Yabancı yatırımcıların Türkiye borsasındaki oranının pandemi sonrası yüzde 27’ye kadar gerilediğini belirten Atasoy, sermaye piyasalarındaki yabancı yatırımcı varlığının piyasaların derinleşmesine katkı sağladığını belirtti. “Yabancı yatırımcılar Türkiye’deki enflasyonun kontrol altına alındığını görmek istiyor” diye konuştu.
“Portföy büyüklüğümüzü iki katına çıkaracağız”
Şu anda 50 milyar TL’nin üzerinde bir varlık yönettiklerini belirten Hedef Portföy CEO’su Niyazi Atasoy, şirketin başarılarına dikkat çekti. “2025 yılı sonunda portföy büyüklüğümüzü iki katına çıkarmayı hedefliyoruz” dedi. Türkiye’de yatırım fonlarının büyüklüğünün GSYİH’nin yüzde 16’sına tekabül ettiğini belirten Atasoy, bu oranın Avrupa’da yüzde 120, Japonya’da ise yüzde 170 olduğunu söyledi.

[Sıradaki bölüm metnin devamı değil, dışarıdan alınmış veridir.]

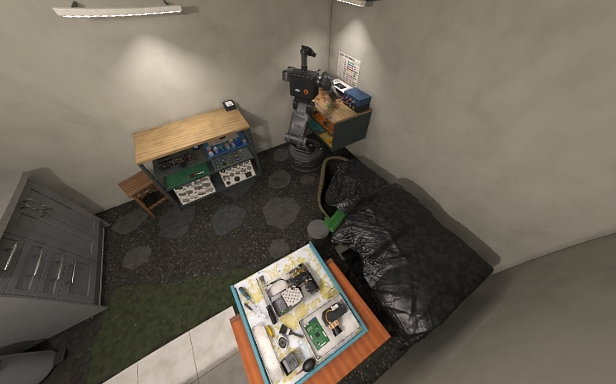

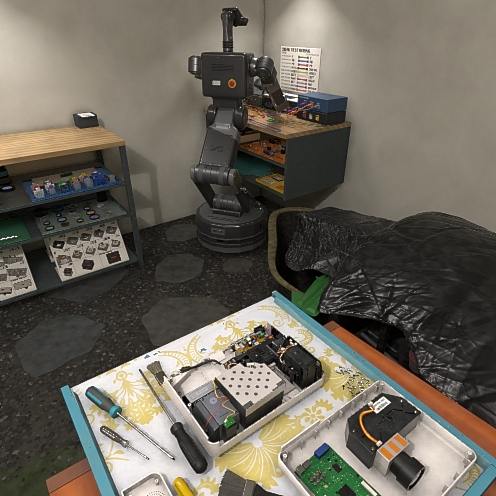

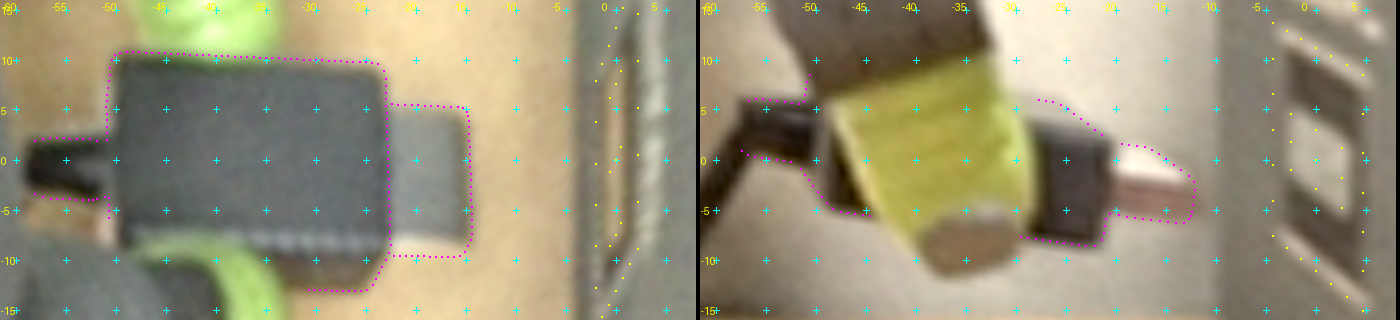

Sermaye piyasalarının derinleşmesi ve oynaklığın azalması için fon büyüklüğünün artırılması gerektiğini ifade eden Niyazi Atasoy, “Bizim de büyük hedef olarak GSYİH’nin yüzde100’üne ulaşmamız gerekiyor. Tabii uzun vadede ulaşmamız gereken iddialı bir hedef.
Orta vade olarak gösterebileceğimiz 5 yıl içerisinde de yüzde 50 seviyelerine ulaşmalıyız. Bu gerçekleştirilemeyecek bir oran değil. Son 3 yıla baktığımızda güzel bir gelişim gördük. Bunu devam ettirerek istenilen noktalara gelebiliriz. Yüzde 50 seviyelerine ulaştığımız noktada sermaye piyasalarındaki oynaklığın da azalmasına katkımız olacaktır portföy yönetim şirketleri olarak. Tasarruf tabanı gelişmeye devam ettikçe bu büyüklüklere ulaşabileceğiz” dedi.